Dido and Aeneus

This past weekend I performed in the opera Dido and Aeneus in a collaboration of the Department of Dance and the Department of Music.  Twenty chorus members, twelve dancers, nine opera singers, and an orchestra came together to put on five shows of this production, not to mention the choreographer, director, and crew.  It was a huge undertaking but I learned so much in the two months of the rehearsal and performance process.


I am taking History, Theory, and Literature of Dance this semester, and being in this Baroque Era opera also emphasized many of our class discussion points:

Immersing myself in the creative process of performing in the opera Dido and Aeneus clarified the atmosphere of the Baroque Ballet for me.  Each rehearsal I defined the Baroque bubble for myself a little bit more and the movement slowly naturalized in my body.  Collaborating with the musicians and singers to create a production that was larger than myself or a single dance was an incredible learning opportunity in

Another aspect of Baroque that came into play was playing into the structure of the music.  It was crucial that the movement and song synced to be able to articulate the storyline.  In the rehearsal process Susan Petry would often come in with raw material that we would then fit in to the structure of the music.  This became important when we started working with live music because as the tempo changed from night to night, our movement was able to adapt as well.

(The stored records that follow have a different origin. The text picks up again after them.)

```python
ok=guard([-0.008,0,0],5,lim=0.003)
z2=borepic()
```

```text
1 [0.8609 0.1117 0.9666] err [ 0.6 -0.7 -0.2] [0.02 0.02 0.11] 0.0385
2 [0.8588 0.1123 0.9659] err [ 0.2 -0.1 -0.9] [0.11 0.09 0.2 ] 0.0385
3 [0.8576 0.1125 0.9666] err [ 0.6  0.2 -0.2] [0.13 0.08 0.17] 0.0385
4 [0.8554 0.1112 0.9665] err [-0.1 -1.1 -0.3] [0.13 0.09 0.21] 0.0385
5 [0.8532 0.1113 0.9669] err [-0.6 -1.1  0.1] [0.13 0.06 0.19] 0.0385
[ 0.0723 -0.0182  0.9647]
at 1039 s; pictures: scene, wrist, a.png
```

The most salient Baroque element for me was the idea of the ensemble versus individual characters.  The Baroque Era was the crossing point between Renaissance Dance, when patterns were all the rage, and the ballet d’action, when the individual dancer and his/her emotions were most valued.  Baroque was a mixture of both ideas, and we had to find that mixture when performing the opera.  On one hand, we were all our own dancers, reacting to the events of the opera in our own way through our acting.  On the other hand, we were one ensemble, acting as one to guide the storyline by gently transitioning between scenes.  In this way we embodied the purpose of the Baroque dancer.

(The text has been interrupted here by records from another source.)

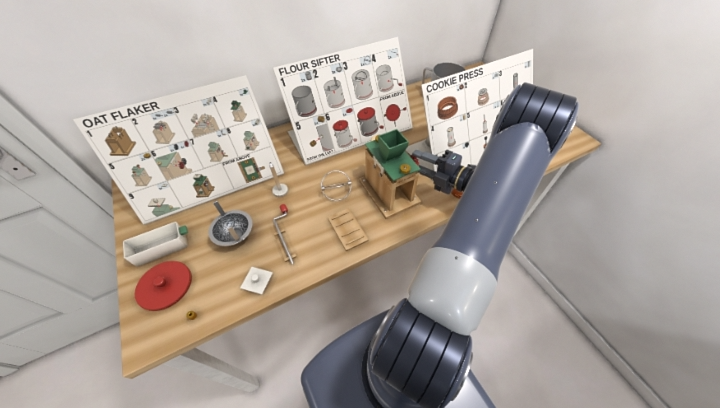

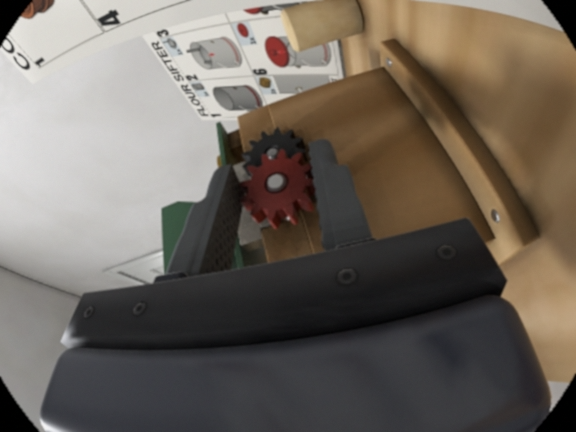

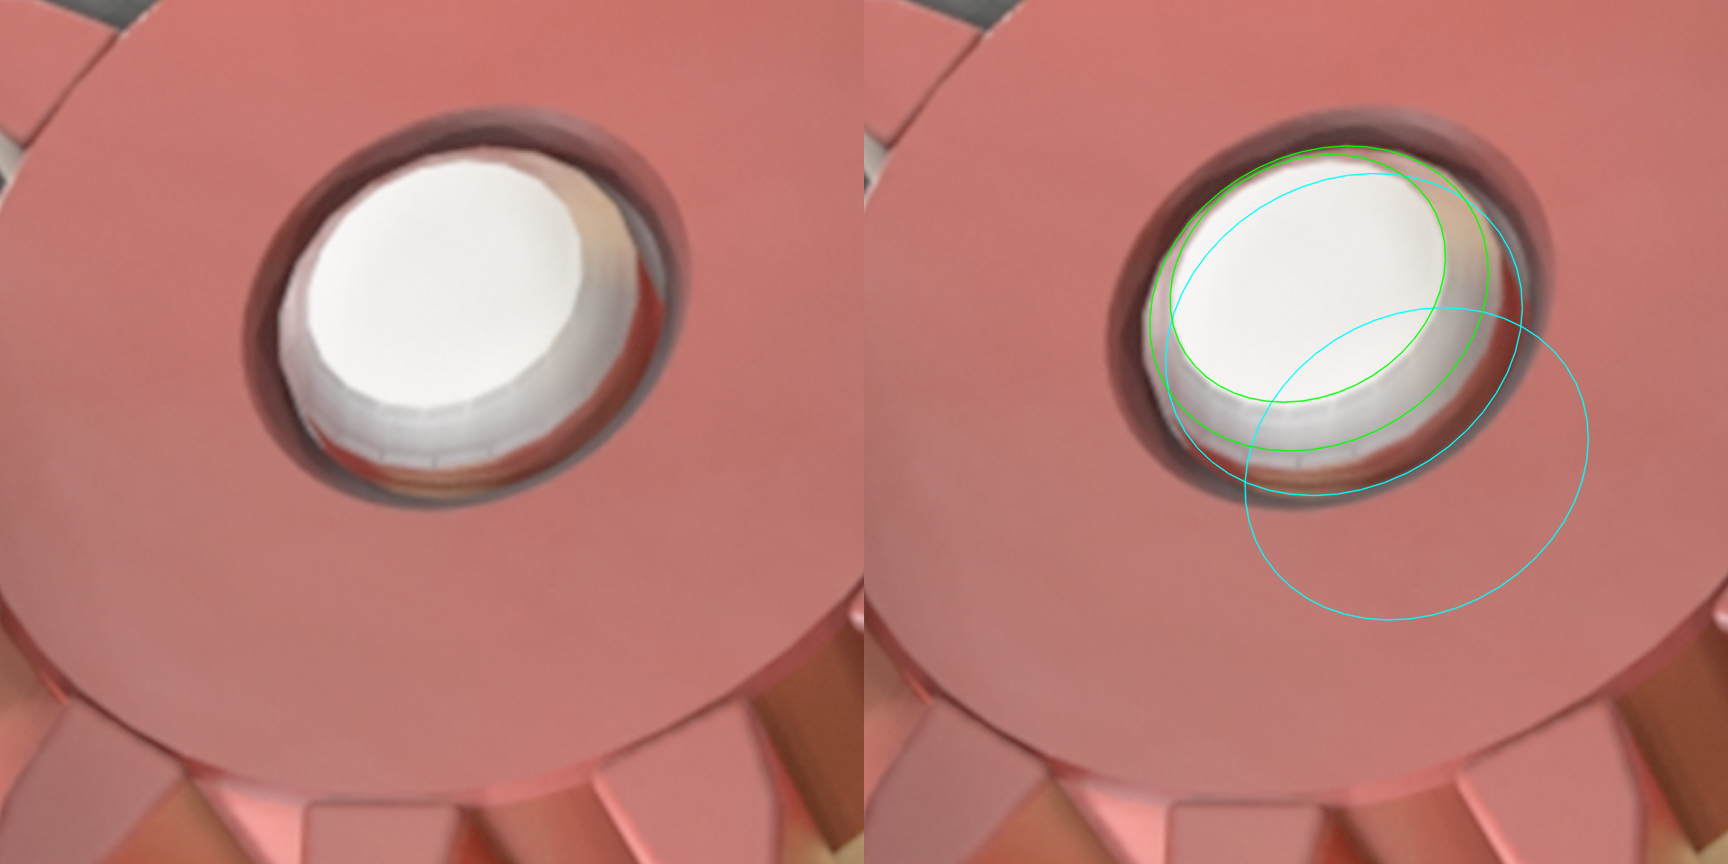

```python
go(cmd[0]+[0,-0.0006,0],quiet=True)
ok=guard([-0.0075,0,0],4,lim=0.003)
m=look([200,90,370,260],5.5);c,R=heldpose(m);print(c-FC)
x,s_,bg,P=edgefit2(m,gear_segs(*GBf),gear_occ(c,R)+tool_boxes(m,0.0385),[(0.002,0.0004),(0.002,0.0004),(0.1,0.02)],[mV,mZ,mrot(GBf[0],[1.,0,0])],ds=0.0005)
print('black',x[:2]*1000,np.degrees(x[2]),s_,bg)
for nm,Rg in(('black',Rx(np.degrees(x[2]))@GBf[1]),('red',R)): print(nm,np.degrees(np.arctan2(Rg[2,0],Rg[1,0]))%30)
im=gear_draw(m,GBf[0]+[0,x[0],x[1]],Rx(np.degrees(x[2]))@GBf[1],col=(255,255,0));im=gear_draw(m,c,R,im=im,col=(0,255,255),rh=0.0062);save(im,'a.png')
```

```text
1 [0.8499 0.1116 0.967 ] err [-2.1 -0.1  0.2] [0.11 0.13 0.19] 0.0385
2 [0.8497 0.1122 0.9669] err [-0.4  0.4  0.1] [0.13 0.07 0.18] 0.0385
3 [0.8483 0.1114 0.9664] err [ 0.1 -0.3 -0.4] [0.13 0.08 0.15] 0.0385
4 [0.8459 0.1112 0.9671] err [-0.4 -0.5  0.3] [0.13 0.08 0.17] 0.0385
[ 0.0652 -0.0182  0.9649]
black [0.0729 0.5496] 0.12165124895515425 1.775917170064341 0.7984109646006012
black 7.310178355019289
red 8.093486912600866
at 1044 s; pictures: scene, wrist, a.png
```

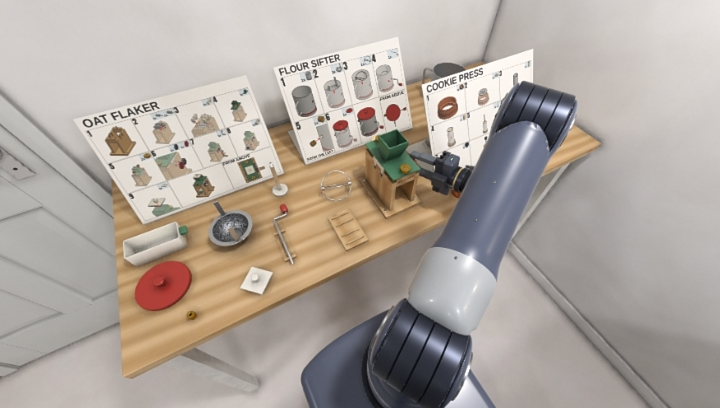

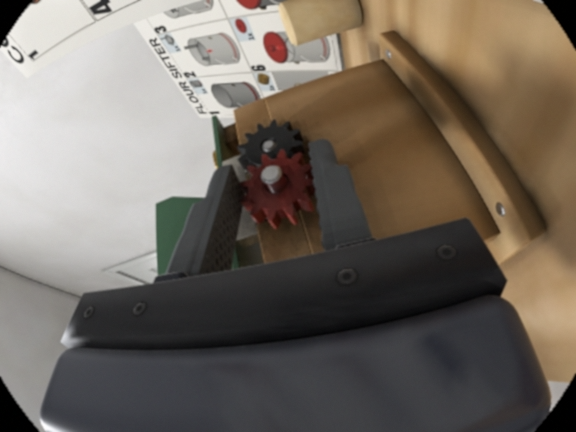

Productions like this are something I would love to pursue more in the future, so to have this professional opportunity within my department was a blessing. I am excited to apply what I have learned from this experience and will be searching for more performances like this to participate in.

This show also is responsible for bringing me into contact with some of the most beautiful people.  I would just like to tag onto the end of this post a huge thank you to my fellow cast members, the crew, choreographer Susan Petry, and director Scott Parry.  I did not just learn from performing, I learned from every single person who was a part of this experience.